It was afternoon when deputies from the sheriff’s and coroner’s offices arrived from Los Angeles, together with detectives from the district attorney’s office. Crumb’s body still lay where it had fallen, guarded by a constable from the village of Ganado. It was surrounded by members of his company, villagers, and near-by ranchers, for word of the murder had spread rapidly in the district in that seemingly mysterious way in which news travels in rural communities. Among the crowd was Slick Allen, who had returned to the valley after his release from the county jail.

A partially successful effort had been made to keep the crowd from trampling the ground in the immediate vicinity of the body, but beyond a limited area whatever possible clews the murderer might have left in the shape of footprints had been entirely obliterated long before the officers arrived from Los Angeles.
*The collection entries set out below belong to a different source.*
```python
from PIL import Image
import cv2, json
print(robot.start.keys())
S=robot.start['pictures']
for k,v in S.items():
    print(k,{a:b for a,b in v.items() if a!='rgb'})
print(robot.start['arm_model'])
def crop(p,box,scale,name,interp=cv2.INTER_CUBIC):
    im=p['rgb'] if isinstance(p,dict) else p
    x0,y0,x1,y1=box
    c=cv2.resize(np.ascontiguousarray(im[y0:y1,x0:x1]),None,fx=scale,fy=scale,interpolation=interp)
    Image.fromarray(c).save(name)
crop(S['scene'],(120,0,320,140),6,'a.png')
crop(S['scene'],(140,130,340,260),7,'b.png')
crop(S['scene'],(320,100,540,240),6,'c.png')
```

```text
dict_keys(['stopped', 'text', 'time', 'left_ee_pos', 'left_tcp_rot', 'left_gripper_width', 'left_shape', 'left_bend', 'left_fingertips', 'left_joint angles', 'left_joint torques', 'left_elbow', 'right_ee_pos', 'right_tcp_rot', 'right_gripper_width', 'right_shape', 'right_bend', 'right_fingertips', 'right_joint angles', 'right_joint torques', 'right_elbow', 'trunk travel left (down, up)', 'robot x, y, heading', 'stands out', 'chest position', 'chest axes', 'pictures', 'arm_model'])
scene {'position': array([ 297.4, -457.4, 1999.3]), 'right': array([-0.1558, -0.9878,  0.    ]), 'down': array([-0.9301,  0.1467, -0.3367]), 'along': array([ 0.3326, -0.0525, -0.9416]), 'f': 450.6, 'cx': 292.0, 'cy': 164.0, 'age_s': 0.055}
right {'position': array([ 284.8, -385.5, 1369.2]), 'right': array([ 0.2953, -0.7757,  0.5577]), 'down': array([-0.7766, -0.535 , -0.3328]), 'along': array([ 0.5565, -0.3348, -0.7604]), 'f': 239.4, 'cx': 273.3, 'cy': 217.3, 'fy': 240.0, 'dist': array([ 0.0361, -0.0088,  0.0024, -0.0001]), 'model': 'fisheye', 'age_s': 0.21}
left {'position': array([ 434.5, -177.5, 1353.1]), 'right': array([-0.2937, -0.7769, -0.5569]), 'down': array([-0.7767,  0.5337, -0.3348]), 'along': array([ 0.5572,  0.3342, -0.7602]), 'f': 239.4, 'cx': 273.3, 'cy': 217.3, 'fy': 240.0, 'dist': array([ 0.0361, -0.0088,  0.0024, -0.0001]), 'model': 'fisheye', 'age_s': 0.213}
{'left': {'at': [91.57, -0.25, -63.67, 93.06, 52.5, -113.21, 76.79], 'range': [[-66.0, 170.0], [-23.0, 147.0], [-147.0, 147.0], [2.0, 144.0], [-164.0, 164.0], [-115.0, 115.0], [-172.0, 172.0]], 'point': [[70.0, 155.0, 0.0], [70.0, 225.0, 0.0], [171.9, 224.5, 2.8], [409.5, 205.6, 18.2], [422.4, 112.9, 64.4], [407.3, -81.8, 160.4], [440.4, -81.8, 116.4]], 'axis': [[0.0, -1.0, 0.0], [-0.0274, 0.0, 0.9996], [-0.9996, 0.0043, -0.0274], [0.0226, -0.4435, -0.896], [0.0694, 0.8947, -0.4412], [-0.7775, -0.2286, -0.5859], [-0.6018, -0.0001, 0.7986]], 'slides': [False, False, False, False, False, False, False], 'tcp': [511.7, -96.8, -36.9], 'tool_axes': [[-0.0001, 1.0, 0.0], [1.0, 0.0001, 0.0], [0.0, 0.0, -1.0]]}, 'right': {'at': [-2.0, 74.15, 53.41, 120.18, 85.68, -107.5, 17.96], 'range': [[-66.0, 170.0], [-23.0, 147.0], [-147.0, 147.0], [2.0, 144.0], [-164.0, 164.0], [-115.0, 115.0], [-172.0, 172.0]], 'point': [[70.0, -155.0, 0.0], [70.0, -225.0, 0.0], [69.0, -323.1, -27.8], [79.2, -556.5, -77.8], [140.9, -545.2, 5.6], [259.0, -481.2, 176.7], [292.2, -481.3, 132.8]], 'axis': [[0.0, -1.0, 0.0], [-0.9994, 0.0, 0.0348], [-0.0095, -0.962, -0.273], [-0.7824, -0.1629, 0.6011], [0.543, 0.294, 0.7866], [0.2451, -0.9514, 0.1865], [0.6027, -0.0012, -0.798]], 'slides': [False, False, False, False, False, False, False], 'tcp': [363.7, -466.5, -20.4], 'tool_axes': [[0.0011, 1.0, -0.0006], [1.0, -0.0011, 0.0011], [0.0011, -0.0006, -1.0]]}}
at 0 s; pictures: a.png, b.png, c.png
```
When the body was finally lifted from its resting place, and placed in the ambulance that had been brought from Los Angeles, one of the detectives picked up a horseshoe that had lain underneath the body. From its appearance it was evident that it had been upon a horse’s hoof very recently, and had been torn off by force.

As the detective examined the shoe, several of the crowd pressed forward to look at it. Among them was Allen.

“That’s off of young Pennington’s horse,” he said.

“How do you know that?” inquired the detective.

“I used to work for them—took care of their saddle horses. This young Pennington’s horse forges. They had to shoe him special, to keep him from pulling the off fore shoe. I could tell one of his shoes in a million. If they haven’t walked all over his tracks, I can tell whether that horse had been up here or not.”

He stooped and examined the ground close to where the body had lain.

“There!” he said, pointing. “There’s an imprint of one of his hind feet. See how the toe of that shoe is squared off? That was made by the Apache, all right!”

The detective was interested. He studied the hoofprint carefully, and searched for others, but this was the only one he could find.